What can I do on farm to Earn a Carbon Credit?

‘It is important to know that earning a Carbon Credit that you can sell to a polluter does NOT depend on the Emissions Reduction Fund. You can put in a project under a number of approved ‘methods’. What follows is a Plain English  Summary of each of the methods which YOU may be able to turn into a project and Earn a Carbon Credit.
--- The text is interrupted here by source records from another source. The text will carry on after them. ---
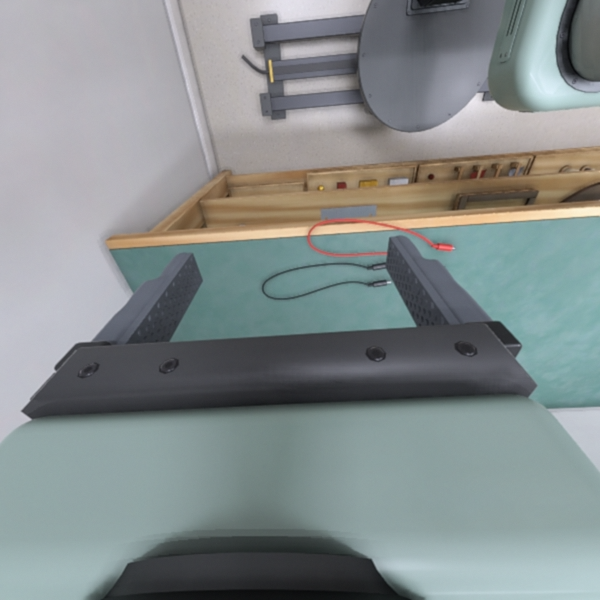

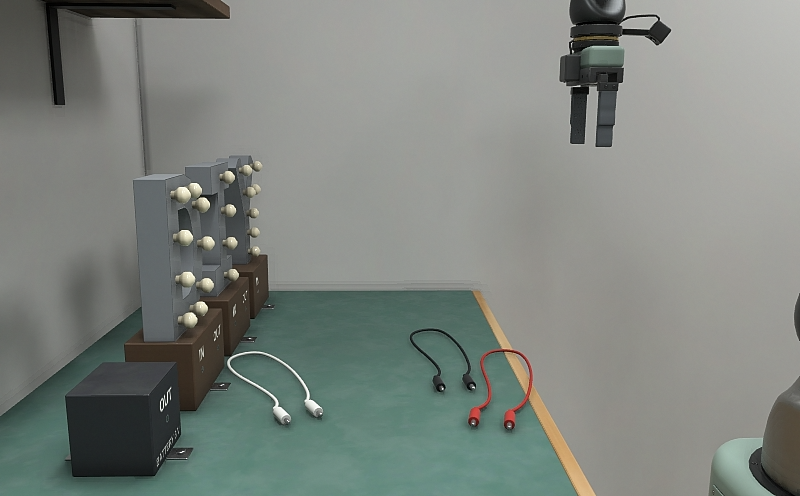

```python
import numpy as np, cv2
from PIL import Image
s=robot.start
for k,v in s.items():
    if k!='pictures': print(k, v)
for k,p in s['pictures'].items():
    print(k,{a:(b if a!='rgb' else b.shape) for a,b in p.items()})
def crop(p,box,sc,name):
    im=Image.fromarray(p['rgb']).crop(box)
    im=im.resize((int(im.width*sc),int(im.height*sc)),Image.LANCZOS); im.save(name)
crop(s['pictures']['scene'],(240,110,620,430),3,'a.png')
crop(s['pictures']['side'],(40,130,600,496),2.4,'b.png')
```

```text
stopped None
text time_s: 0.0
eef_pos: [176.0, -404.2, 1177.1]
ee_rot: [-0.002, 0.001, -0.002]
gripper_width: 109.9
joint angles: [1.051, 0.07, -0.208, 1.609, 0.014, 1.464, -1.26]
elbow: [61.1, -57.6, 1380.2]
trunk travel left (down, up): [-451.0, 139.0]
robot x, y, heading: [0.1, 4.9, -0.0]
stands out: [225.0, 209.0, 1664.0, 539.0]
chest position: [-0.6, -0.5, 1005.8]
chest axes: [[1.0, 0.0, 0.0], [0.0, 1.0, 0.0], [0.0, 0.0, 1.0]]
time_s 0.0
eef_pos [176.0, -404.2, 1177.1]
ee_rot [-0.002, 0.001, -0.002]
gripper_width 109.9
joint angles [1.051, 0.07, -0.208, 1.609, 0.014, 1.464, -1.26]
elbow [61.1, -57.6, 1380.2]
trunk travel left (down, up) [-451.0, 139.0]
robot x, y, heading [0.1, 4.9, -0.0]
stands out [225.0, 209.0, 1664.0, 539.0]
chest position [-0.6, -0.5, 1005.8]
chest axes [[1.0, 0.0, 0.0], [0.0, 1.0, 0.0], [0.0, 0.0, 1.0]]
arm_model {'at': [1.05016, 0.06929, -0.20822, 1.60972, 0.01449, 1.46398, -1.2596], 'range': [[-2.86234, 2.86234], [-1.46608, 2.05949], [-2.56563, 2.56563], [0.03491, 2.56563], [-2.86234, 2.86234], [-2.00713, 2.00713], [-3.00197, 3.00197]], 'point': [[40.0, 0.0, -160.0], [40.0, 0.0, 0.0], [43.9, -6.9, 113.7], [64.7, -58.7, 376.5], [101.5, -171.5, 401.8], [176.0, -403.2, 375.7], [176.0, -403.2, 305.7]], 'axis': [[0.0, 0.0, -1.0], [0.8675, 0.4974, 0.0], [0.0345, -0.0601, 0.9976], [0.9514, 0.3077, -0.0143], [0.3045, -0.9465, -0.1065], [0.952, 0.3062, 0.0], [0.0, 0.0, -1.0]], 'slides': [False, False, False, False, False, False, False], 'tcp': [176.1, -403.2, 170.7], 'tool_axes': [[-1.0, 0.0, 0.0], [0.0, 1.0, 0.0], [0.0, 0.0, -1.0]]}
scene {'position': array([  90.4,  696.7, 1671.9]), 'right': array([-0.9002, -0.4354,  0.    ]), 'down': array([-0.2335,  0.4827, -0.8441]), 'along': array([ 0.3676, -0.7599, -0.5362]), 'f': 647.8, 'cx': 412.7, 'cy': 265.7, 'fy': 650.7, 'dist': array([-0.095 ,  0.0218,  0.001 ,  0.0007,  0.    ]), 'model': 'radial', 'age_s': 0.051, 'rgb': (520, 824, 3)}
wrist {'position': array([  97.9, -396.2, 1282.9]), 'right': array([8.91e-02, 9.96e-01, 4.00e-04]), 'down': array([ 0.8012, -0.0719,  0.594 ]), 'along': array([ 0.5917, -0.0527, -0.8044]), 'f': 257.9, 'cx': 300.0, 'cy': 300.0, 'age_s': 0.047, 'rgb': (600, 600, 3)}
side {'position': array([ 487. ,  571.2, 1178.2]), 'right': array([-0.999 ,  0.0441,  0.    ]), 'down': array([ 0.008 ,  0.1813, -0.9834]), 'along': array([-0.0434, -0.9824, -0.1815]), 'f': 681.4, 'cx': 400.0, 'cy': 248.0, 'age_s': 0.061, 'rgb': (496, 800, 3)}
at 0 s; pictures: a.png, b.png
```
For more information on any of them, please don’t hesitate to contact me.

Don’t forget –  YOU can join with others in a Landcare or Grower or other group  to turn a small project into a bigger one.

Beef Herd  Improvement:   ‘Earn a Carbon Credit by reducing methane in your Cattle Herd’  

The methane emitted from cattle is thought to be a major contributor to the CO2 in the air.

In this method,  you can be rewarded for reducing the methane coming from your cattle. It is suited to larger herds,   but could also be very good for a Cattle Group  who believe they are turning off cattle earlier or have some other improvements which will reduct the methane from the herd. Please note that the ‘action’ to reduce methane is not restricted – so if you have some new technology – go for it.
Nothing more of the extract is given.